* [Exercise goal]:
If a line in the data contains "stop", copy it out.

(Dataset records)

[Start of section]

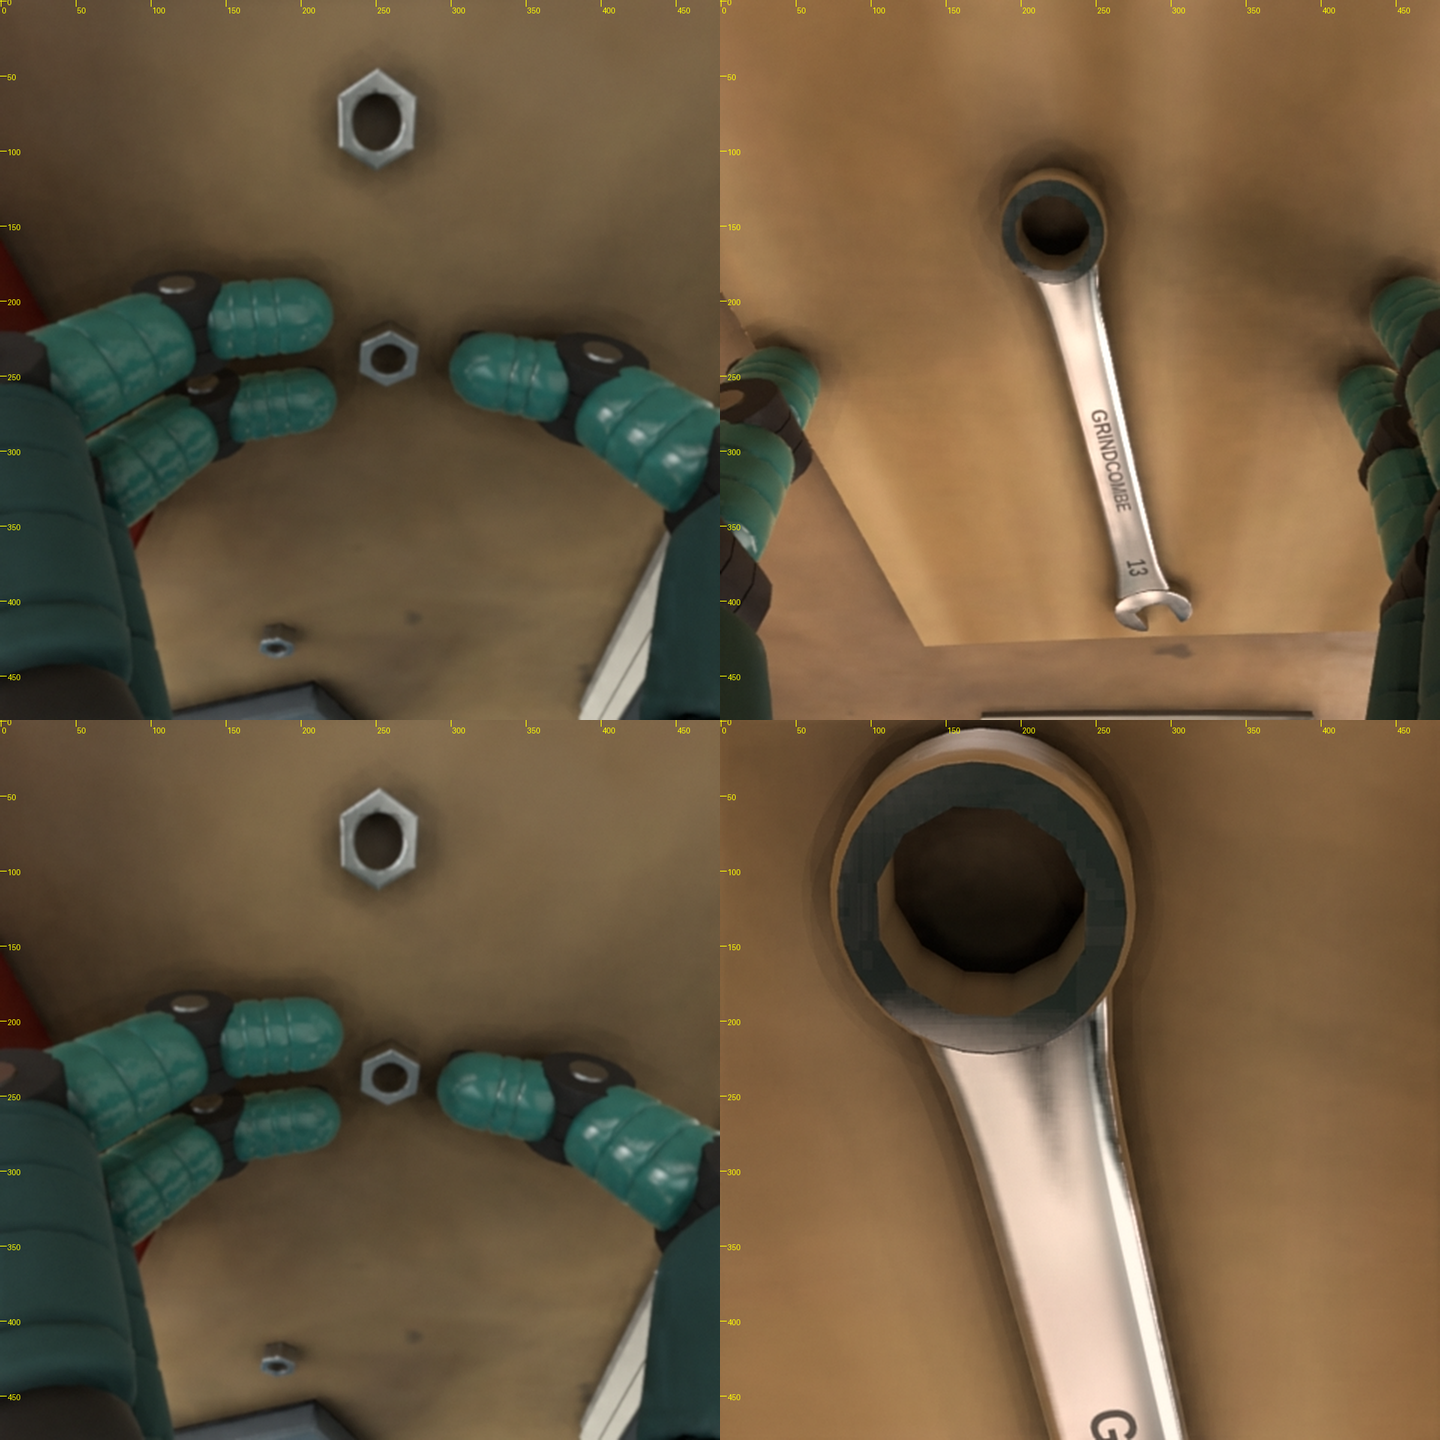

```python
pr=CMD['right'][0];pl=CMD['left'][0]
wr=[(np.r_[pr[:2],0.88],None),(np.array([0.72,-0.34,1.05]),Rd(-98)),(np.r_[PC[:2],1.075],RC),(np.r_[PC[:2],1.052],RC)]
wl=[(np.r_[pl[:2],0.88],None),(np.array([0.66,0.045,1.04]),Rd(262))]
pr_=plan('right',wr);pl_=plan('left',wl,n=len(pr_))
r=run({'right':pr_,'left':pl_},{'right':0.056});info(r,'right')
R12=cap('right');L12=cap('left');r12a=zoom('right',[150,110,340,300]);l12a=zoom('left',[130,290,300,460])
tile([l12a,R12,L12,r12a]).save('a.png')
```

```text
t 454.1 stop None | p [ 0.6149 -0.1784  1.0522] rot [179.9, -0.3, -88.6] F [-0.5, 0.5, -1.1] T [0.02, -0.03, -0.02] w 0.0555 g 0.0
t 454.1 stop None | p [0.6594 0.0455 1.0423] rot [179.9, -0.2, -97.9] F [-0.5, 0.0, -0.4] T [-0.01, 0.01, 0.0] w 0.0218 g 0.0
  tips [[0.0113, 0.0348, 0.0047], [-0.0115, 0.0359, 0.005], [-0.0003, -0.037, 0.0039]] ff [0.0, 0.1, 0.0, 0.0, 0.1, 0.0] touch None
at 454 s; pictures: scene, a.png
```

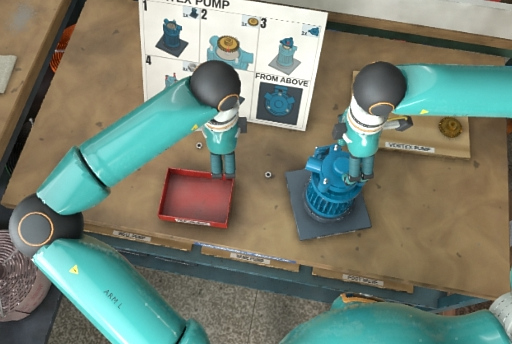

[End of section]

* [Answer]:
t 454.1 stop None | p [ 0.6149 -0.1784  1.0522] rot [179.9, -0.3, -88.6] F [-0.5, 0.5, -1.1] T [0.02, -0.03, -0.02] w 0.0555 g 0.0
t 454.1 stop None | p [0.6594 0.0455 1.0423] rot [179.9, -0.2, -97.9] F [-0.5, 0.0, -0.4] T [-0.01, 0.01, 0.0] w 0.0218 g 0.0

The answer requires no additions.